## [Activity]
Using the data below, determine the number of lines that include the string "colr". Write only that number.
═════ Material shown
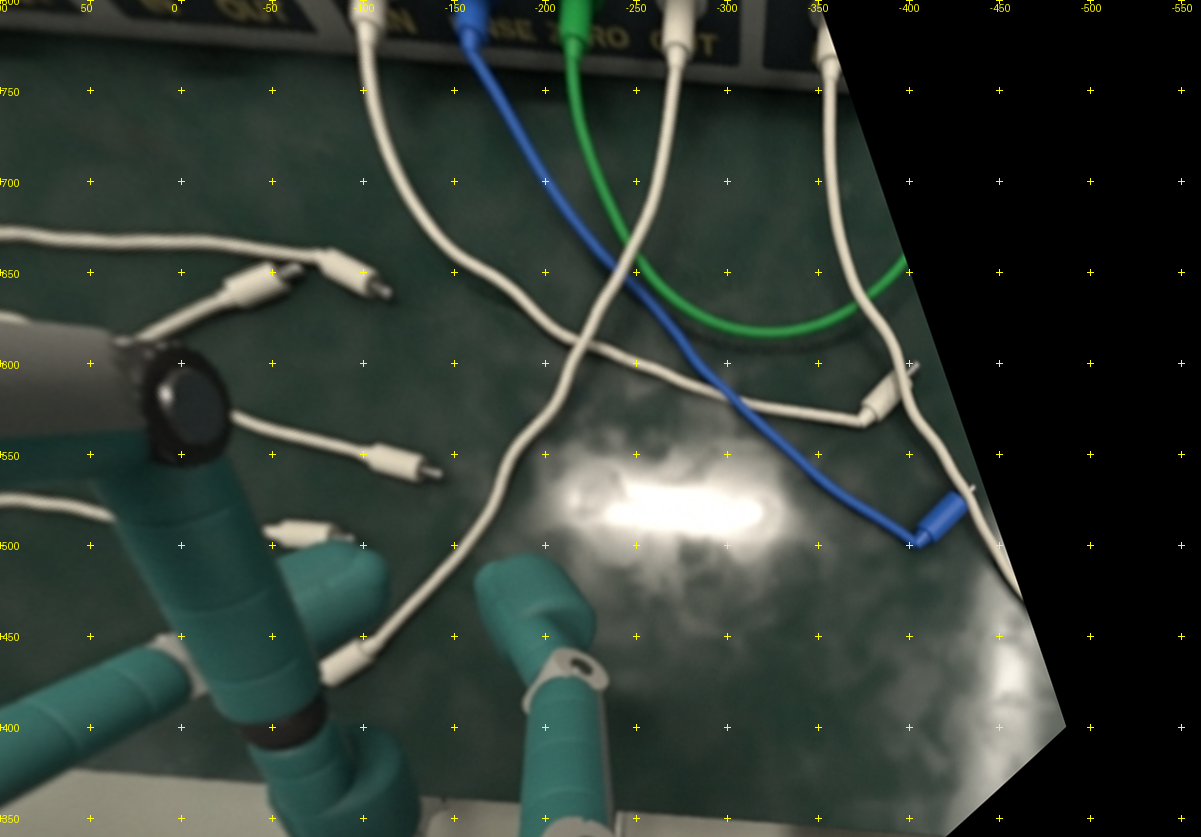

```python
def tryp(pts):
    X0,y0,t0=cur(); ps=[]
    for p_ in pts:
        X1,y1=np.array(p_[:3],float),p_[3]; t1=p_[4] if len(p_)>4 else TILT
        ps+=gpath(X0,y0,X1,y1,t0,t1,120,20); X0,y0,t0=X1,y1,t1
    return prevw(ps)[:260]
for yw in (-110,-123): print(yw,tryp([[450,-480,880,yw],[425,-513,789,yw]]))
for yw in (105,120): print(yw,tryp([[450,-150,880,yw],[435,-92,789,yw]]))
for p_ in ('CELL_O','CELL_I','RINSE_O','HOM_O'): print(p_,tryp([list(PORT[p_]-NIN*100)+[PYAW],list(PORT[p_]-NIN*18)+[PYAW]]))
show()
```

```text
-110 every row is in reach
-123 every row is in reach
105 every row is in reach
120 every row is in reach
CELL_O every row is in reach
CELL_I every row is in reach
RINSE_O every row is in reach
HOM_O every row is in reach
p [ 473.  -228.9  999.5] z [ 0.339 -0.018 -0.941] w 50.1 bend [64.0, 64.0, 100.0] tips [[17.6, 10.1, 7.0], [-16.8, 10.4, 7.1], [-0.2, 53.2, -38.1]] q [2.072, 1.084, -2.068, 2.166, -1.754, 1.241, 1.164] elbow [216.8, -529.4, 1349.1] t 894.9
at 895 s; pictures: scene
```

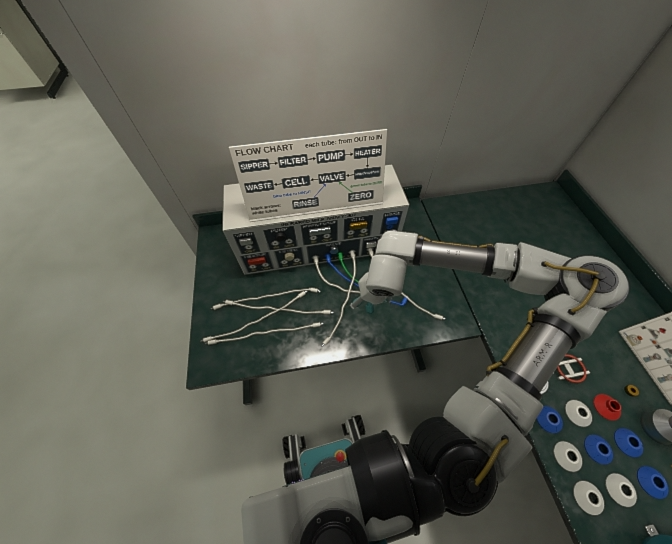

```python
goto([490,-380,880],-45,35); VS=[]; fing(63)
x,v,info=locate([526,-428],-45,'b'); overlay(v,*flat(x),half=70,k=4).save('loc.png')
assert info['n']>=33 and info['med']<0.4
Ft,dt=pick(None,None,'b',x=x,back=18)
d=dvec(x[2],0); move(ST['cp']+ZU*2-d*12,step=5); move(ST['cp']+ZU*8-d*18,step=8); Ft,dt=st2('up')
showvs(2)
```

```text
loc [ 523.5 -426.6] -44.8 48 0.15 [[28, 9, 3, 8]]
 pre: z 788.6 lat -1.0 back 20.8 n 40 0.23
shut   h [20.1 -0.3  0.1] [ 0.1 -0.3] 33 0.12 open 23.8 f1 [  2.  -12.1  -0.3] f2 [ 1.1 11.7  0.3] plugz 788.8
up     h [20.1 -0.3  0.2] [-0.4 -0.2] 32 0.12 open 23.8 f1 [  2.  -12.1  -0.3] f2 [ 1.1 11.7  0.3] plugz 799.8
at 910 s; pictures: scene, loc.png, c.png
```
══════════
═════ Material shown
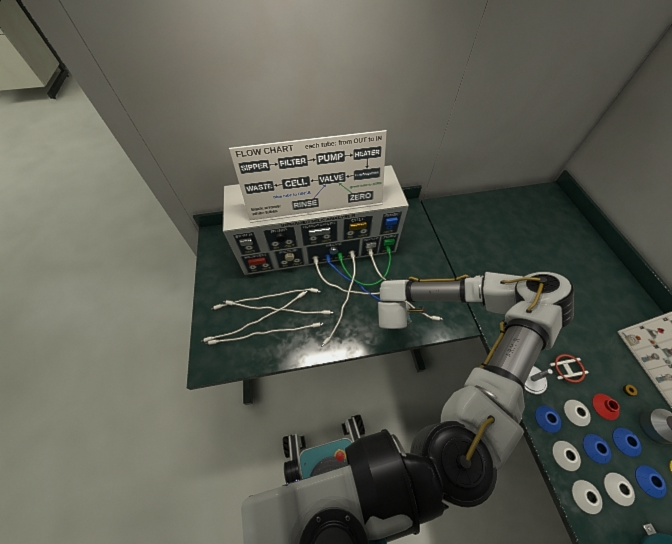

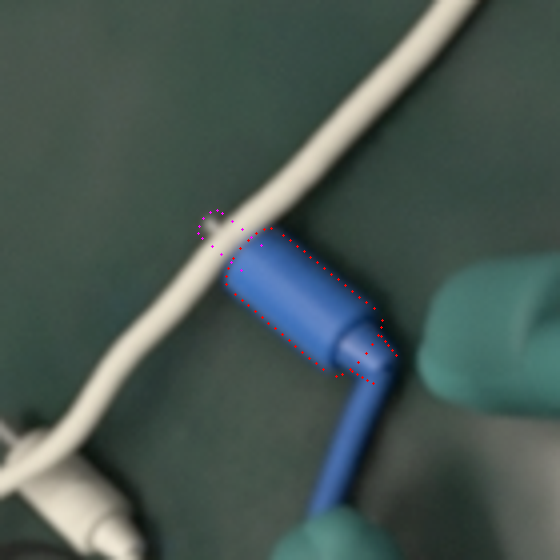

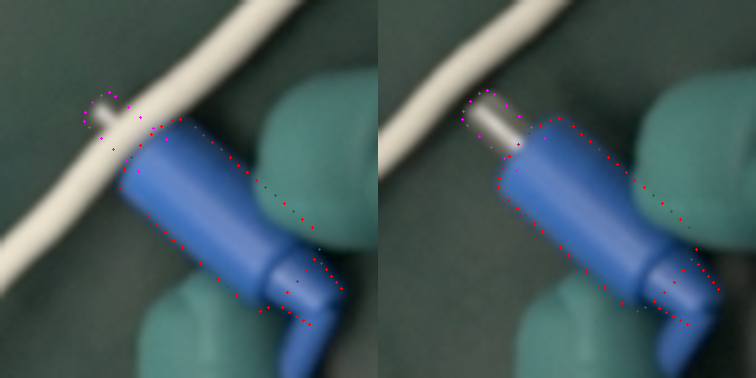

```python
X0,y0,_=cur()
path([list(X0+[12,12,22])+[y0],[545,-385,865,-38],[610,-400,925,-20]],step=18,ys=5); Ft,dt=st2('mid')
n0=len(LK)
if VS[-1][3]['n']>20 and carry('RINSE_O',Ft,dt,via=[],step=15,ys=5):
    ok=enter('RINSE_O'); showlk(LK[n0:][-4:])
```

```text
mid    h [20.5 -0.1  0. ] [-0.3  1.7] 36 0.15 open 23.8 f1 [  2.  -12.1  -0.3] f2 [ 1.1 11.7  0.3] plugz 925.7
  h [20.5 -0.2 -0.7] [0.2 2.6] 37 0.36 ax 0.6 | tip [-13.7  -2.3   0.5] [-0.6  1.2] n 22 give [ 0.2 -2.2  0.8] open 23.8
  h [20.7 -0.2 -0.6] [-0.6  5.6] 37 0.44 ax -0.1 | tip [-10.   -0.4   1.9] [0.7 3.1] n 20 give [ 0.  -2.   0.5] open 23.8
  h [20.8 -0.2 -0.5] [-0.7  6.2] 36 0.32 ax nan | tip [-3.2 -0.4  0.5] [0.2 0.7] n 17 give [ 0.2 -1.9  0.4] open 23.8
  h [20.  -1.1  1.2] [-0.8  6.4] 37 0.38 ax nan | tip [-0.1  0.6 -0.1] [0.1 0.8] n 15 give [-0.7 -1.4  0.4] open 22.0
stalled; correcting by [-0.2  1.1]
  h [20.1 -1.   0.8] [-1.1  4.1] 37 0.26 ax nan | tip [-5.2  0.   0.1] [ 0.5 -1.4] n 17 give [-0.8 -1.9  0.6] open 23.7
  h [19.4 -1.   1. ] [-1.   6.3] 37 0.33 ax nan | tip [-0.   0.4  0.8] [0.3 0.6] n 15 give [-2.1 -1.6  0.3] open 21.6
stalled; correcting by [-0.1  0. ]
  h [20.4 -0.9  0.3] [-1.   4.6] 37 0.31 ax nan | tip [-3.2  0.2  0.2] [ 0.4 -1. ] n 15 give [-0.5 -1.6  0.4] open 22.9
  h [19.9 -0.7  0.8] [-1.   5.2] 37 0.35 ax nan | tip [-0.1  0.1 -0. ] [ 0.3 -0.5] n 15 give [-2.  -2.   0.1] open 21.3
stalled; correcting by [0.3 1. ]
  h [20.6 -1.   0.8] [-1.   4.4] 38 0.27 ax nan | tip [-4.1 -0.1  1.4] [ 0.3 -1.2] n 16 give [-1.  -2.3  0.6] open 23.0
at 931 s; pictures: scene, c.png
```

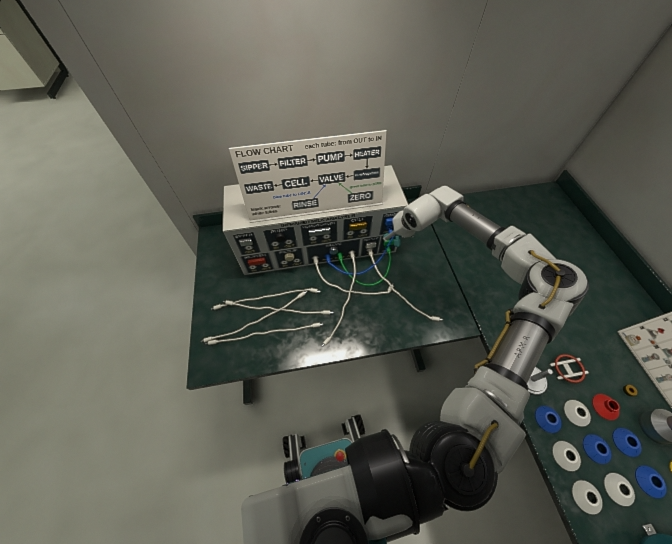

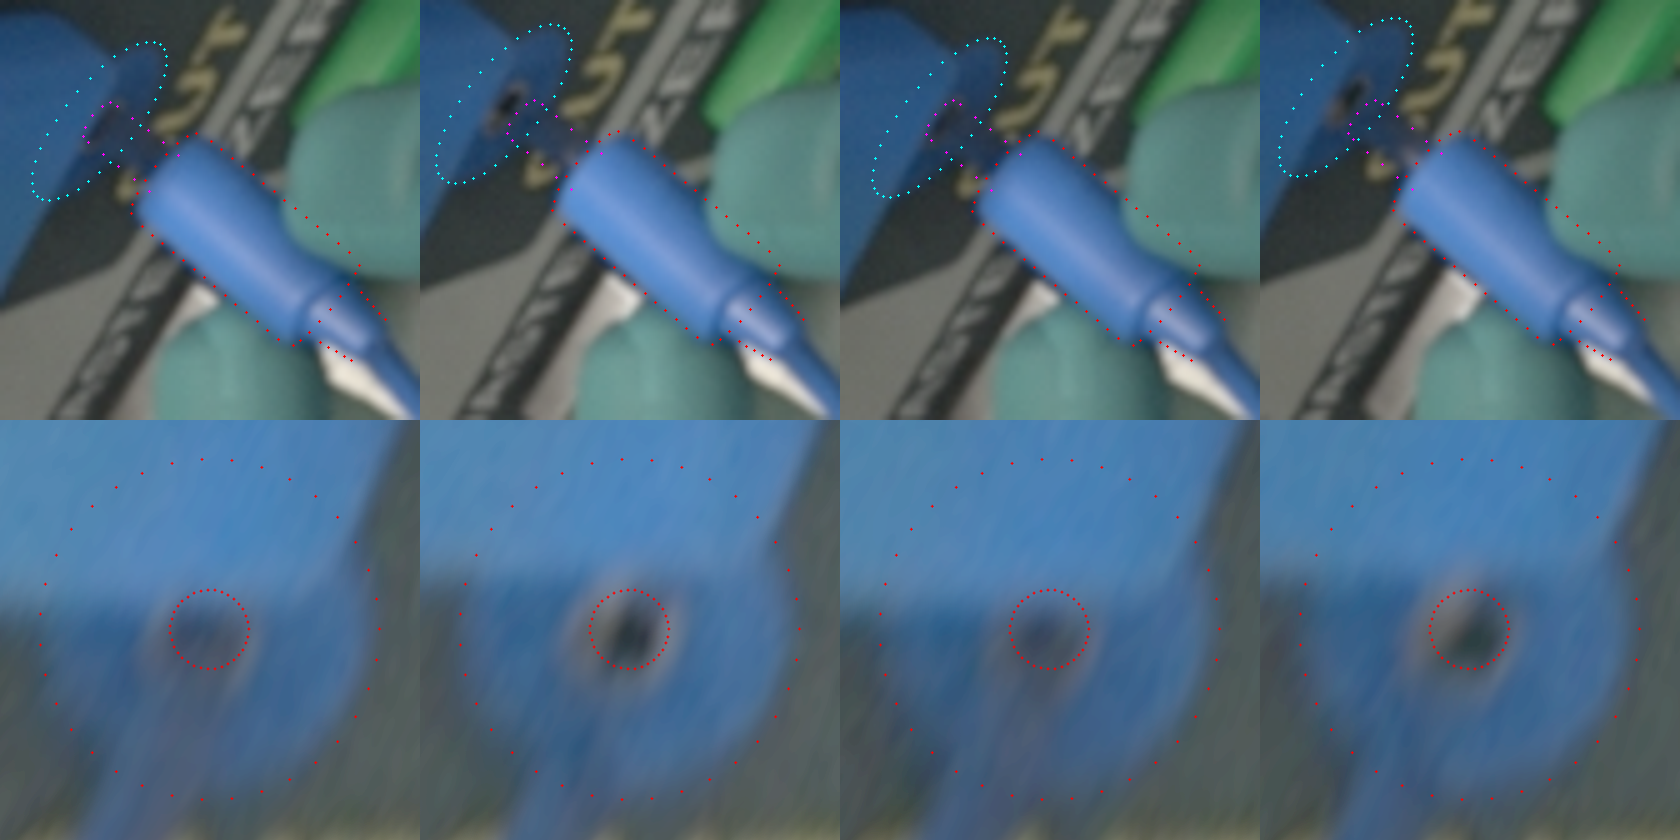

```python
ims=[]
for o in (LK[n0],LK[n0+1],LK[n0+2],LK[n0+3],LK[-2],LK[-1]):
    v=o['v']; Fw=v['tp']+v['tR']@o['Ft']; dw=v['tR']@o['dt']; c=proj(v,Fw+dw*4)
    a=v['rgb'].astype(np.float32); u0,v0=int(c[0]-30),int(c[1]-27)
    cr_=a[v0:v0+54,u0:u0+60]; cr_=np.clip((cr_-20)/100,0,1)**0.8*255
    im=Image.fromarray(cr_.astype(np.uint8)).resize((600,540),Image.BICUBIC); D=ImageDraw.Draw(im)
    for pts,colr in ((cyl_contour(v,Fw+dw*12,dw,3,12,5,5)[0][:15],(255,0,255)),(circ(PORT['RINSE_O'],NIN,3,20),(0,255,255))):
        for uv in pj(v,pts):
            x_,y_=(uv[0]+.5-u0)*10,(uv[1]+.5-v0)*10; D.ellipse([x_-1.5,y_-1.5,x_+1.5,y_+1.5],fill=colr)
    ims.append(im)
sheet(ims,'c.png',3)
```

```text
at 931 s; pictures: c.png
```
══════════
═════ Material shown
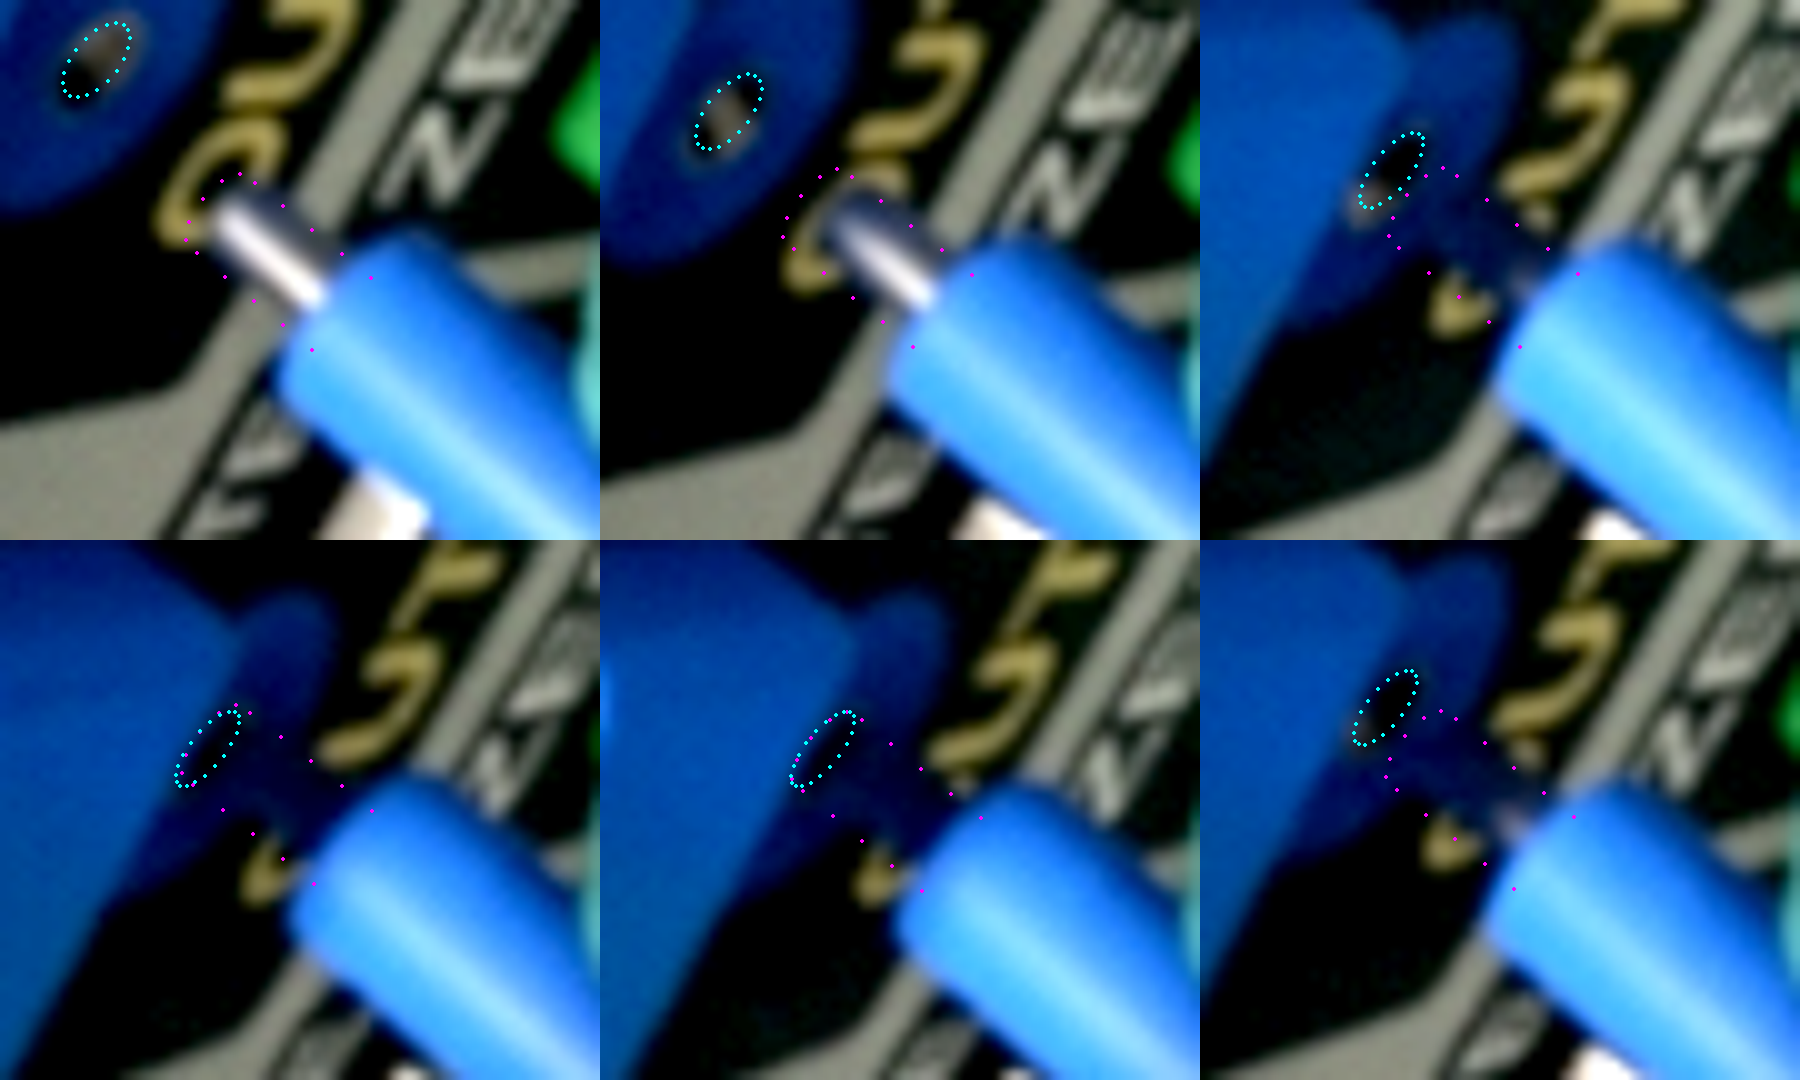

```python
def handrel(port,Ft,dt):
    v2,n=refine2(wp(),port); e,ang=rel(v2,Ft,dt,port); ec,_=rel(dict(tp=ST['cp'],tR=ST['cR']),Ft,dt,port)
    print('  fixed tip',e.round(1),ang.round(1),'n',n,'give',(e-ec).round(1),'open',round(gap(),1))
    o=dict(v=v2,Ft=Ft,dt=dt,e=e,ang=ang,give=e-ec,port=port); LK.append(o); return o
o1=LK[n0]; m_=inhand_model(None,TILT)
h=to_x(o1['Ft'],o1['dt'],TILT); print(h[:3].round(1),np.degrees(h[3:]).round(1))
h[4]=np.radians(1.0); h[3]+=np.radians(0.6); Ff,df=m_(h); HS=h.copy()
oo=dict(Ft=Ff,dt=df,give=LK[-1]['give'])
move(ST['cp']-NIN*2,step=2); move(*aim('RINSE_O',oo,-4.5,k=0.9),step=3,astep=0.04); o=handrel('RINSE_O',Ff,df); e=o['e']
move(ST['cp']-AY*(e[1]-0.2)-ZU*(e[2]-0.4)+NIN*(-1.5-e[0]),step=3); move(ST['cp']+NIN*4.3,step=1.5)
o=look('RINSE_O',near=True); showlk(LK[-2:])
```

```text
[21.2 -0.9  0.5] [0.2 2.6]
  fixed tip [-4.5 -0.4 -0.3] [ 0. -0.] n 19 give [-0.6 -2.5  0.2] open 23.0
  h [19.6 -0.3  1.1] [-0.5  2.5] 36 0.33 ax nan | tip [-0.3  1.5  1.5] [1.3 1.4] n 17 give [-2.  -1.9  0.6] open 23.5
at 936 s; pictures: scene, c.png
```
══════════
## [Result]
2